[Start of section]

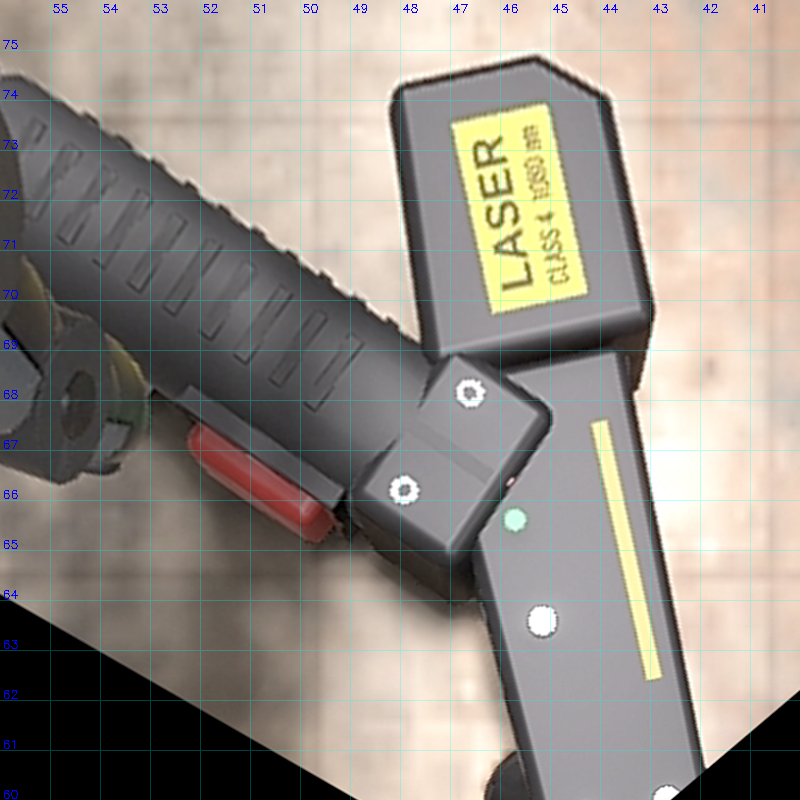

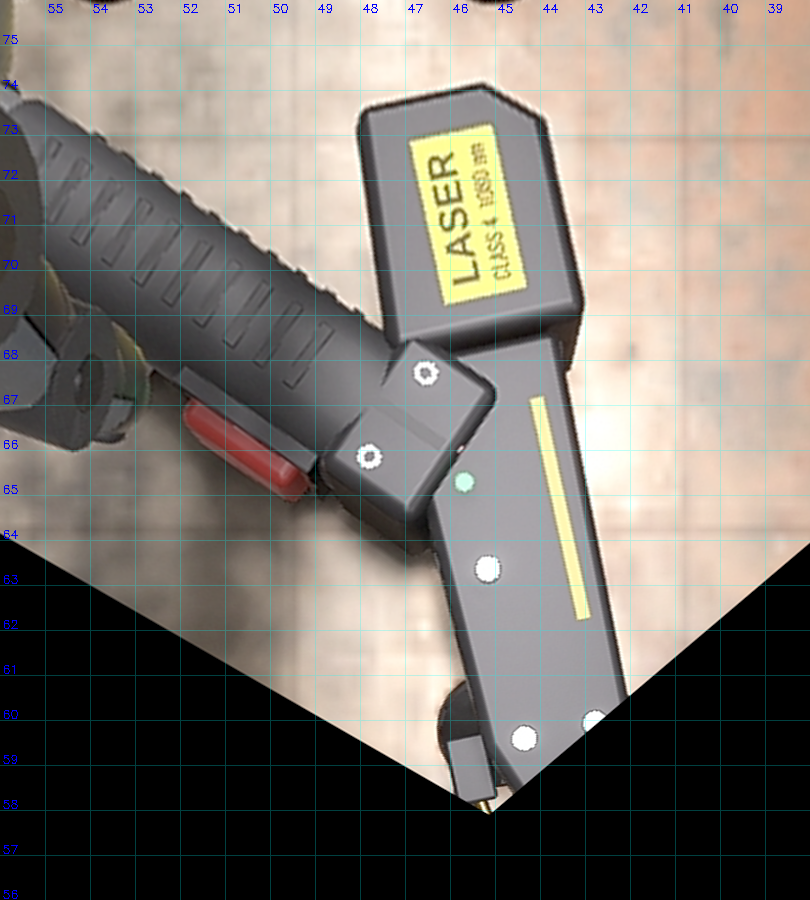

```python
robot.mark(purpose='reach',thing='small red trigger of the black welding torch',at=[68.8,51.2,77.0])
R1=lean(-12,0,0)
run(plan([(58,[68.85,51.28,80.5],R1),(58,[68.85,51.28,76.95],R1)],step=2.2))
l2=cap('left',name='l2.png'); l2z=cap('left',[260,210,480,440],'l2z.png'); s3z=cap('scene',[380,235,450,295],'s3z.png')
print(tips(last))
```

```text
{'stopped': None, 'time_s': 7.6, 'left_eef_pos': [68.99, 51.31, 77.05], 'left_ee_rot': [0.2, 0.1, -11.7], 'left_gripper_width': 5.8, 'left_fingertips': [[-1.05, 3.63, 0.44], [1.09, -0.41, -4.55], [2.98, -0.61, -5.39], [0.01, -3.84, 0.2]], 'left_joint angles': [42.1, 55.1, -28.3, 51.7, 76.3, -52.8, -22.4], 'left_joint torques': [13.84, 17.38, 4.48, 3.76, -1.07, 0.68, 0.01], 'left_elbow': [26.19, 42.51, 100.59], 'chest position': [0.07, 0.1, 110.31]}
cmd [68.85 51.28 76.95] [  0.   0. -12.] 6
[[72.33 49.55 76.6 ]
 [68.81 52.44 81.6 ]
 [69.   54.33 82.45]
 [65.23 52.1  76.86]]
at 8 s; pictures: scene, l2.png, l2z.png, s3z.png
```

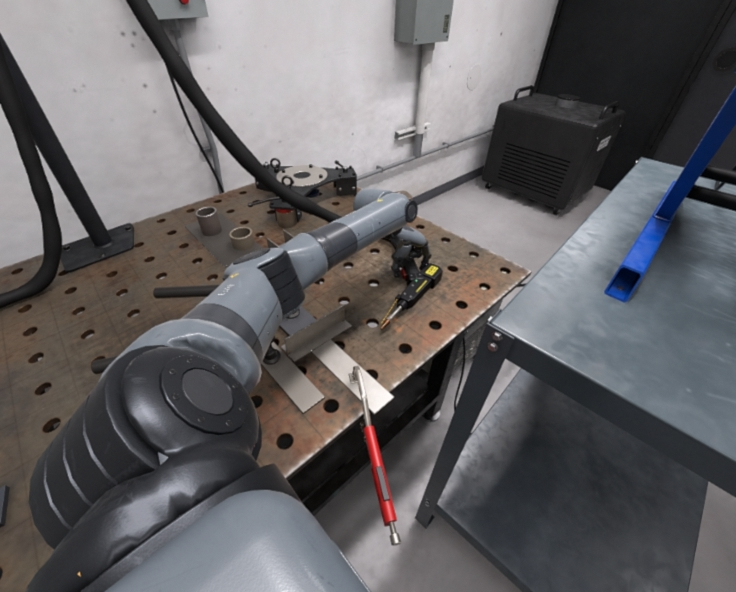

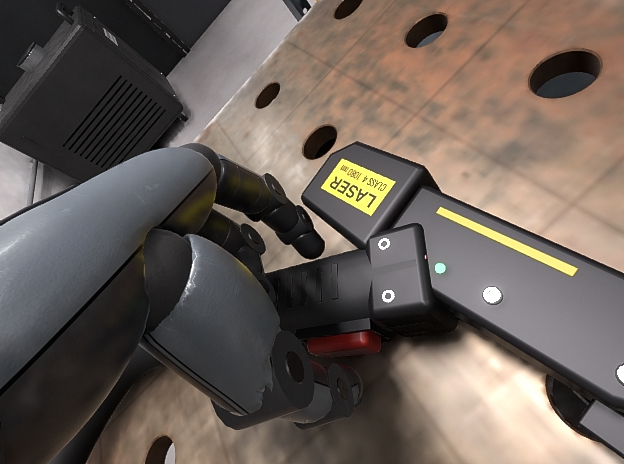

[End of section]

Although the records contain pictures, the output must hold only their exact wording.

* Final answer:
```python
robot.mark(purpose='reach',thing='small red trigger of the black welding torch',at=[68.8,51.2,77.0])
R1=lean(-12,0,0)
run(plan([(58,[68.85,51.28,80.5],R1),(58,[68.85,51.28,76.95],R1)],step=2.2))
l2=cap('left',name='l2.png'); l2z=cap('left',[260,210,480,440],'l2z.png'); s3z=cap('scene',[380,235,450,295],'s3z.png')
print(tips(last))
```

```text
{'stopped': None, 'time_s': 7.6, 'left_eef_pos': [68.99, 51.31, 77.05], 'left_ee_rot': [0.2, 0.1, -11.7], 'left_gripper_width': 5.8, 'left_fingertips': [[-1.05, 3.63, 0.44], [1.09, -0.41, -4.55], [2.98, -0.61, -5.39], [0.01, -3.84, 0.2]], 'left_joint angles': [42.1, 55.1, -28.3, 51.7, 76.3, -52.8, -22.4], 'left_joint torques': [13.84, 17.38, 4.48, 3.76, -1.07, 0.68, 0.01], 'left_elbow': [26.19, 42.51, 100.59], 'chest position': [0.07, 0.1, 110.31]}
cmd [68.85 51.28 76.95] [  0.   0. -12.] 6
[[72.33 49.55 76.6 ]
 [68.81 52.44 81.6 ]
 [69.   54.33 82.45]
 [65.23 52.1  76.86]]
at 8 s; pictures: scene, l2.png, l2z.png, s3z.png
```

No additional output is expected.